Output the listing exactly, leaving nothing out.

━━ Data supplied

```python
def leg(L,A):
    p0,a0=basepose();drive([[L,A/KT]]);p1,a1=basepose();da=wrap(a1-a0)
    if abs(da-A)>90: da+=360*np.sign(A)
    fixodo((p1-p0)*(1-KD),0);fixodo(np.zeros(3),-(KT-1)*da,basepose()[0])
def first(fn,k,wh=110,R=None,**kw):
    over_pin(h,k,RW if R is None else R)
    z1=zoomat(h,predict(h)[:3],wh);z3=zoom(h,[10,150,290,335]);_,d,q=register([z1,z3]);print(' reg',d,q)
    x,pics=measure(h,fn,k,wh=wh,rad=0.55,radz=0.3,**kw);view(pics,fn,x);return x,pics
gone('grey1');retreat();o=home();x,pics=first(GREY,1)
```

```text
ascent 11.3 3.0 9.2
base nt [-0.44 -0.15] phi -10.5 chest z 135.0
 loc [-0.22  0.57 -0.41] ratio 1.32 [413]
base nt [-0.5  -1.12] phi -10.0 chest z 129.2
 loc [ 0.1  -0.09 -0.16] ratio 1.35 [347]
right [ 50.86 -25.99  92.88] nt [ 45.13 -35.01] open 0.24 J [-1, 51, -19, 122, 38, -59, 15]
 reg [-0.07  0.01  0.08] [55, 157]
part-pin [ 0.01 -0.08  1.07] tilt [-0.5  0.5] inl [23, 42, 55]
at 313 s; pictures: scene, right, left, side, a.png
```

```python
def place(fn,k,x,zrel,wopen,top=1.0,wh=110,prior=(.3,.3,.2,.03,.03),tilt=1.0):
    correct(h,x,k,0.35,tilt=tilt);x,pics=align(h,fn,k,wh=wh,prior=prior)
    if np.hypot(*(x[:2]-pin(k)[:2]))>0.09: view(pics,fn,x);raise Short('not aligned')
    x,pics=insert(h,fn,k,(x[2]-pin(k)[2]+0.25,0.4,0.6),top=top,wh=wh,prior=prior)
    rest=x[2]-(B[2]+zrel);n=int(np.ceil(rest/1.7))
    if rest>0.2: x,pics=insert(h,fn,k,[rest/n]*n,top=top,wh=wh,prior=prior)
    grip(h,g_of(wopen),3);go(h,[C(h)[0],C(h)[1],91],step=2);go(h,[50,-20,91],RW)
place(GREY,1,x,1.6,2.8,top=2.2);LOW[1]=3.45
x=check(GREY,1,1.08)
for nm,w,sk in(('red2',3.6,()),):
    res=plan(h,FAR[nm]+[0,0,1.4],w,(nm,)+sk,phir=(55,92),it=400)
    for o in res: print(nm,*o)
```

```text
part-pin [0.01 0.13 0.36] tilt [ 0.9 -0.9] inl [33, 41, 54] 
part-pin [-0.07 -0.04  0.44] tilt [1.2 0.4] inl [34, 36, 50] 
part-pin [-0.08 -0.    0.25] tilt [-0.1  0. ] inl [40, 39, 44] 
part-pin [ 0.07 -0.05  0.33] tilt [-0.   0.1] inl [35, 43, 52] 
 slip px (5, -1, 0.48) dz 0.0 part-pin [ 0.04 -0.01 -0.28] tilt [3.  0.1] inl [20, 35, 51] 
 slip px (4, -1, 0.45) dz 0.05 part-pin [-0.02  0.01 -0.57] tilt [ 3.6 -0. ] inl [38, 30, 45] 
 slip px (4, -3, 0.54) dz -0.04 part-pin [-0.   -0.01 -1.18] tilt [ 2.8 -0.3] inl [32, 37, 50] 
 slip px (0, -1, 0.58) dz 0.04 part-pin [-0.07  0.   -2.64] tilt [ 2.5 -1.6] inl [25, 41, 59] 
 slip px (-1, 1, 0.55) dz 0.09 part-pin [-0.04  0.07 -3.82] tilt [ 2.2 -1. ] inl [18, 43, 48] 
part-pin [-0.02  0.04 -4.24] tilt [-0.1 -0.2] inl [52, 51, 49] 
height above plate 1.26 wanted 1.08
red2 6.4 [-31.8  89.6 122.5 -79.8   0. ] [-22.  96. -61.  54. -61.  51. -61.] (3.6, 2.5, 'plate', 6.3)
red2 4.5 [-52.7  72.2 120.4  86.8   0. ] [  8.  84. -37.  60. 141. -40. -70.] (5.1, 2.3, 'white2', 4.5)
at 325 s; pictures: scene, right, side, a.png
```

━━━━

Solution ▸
```python
def leg(L,A):
    p0,a0=basepose();drive([[L,A/KT]]);p1,a1=basepose();da=wrap(a1-a0)
    if abs(da-A)>90: da+=360*np.sign(A)
    fixodo((p1-p0)*(1-KD),0);fixodo(np.zeros(3),-(KT-1)*da,basepose()[0])
def first(fn,k,wh=110,R=None,**kw):
    over_pin(h,k,RW if R is None else R)
    z1=zoomat(h,predict(h)[:3],wh);z3=zoom(h,[10,150,290,335]);_,d,q=register([z1,z3]);print(' reg',d,q)
    x,pics=measure(h,fn,k,wh=wh,rad=0.55,radz=0.3,**kw);view(pics,fn,x);return x,pics
gone('grey1');retreat();o=home();x,pics=first(GREY,1)
```

```text
ascent 11.3 3.0 9.2
base nt [-0.44 -0.15] phi -10.5 chest z 135.0
 loc [-0.22  0.57 -0.41] ratio 1.32 [413]
base nt [-0.5  -1.12] phi -10.0 chest z 129.2
 loc [ 0.1  -0.09 -0.16] ratio 1.35 [347]
right [ 50.86 -25.99  92.88] nt [ 45.13 -35.01] open 0.24 J [-1, 51, -19, 122, 38, -59, 15]
 reg [-0.07  0.01  0.08] [55, 157]
part-pin [ 0.01 -0.08  1.07] tilt [-0.5  0.5] inl [23, 42, 55]
at 313 s; pictures: scene, right, left, side, a.png
```

```python
def place(fn,k,x,zrel,wopen,top=1.0,wh=110,prior=(.3,.3,.2,.03,.03),tilt=1.0):
    correct(h,x,k,0.35,tilt=tilt);x,pics=align(h,fn,k,wh=wh,prior=prior)
    if np.hypot(*(x[:2]-pin(k)[:2]))>0.09: view(pics,fn,x);raise Short('not aligned')
    x,pics=insert(h,fn,k,(x[2]-pin(k)[2]+0.25,0.4,0.6),top=top,wh=wh,prior=prior)
    rest=x[2]-(B[2]+zrel);n=int(np.ceil(rest/1.7))
    if rest>0.2: x,pics=insert(h,fn,k,[rest/n]*n,top=top,wh=wh,prior=prior)
    grip(h,g_of(wopen),3);go(h,[C(h)[0],C(h)[1],91],step=2);go(h,[50,-20,91],RW)
place(GREY,1,x,1.6,2.8,top=2.2);LOW[1]=3.45
x=check(GREY,1,1.08)
for nm,w,sk in(('red2',3.6,()),):
    res=plan(h,FAR[nm]+[0,0,1.4],w,(nm,)+sk,phir=(55,92),it=400)
    for o in res: print(nm,*o)
```

```text
part-pin [0.01 0.13 0.36] tilt [ 0.9 -0.9] inl [33, 41, 54] 
part-pin [-0.07 -0.04  0.44] tilt [1.2 0.4] inl [34, 36, 50] 
part-pin [-0.08 -0.    0.25] tilt [-0.1  0. ] inl [40, 39, 44] 
part-pin [ 0.07 -0.05  0.33] tilt [-0.   0.1] inl [35, 43, 52] 
 slip px (5, -1, 0.48) dz 0.0 part-pin [ 0.04 -0.01 -0.28] tilt [3.  0.1] inl [20, 35, 51] 
 slip px (4, -1, 0.45) dz 0.05 part-pin [-0.02  0.01 -0.57] tilt [ 3.6 -0. ] inl [38, 30, 45] 
 slip px (4, -3, 0.54) dz -0.04 part-pin [-0.   -0.01 -1.18] tilt [ 2.8 -0.3] inl [32, 37, 50] 
 slip px (0, -1, 0.58) dz 0.04 part-pin [-0.07  0.   -2.64] tilt [ 2.5 -1.6] inl [25, 41, 59] 
 slip px (-1, 1, 0.55) dz 0.09 part-pin [-0.04  0.07 -3.82] tilt [ 2.2 -1. ] inl [18, 43, 48] 
part-pin [-0.02  0.04 -4.24] tilt [-0.1 -0.2] inl [52, 51, 49] 
height above plate 1.26 wanted 1.08
red2 6.4 [-31.8  89.6 122.5 -79.8   0. ] [-22.  96. -61.  54. -61.  51. -61.] (3.6, 2.5, 'plate', 6.3)
red2 4.5 [-52.7  72.2 120.4  86.8   0. ] [  8.  84. -37.  60. 141. -40. -70.] (5.1, 2.3, 'white2', 4.5)
at 325 s; pictures: scene, right, side, a.png
```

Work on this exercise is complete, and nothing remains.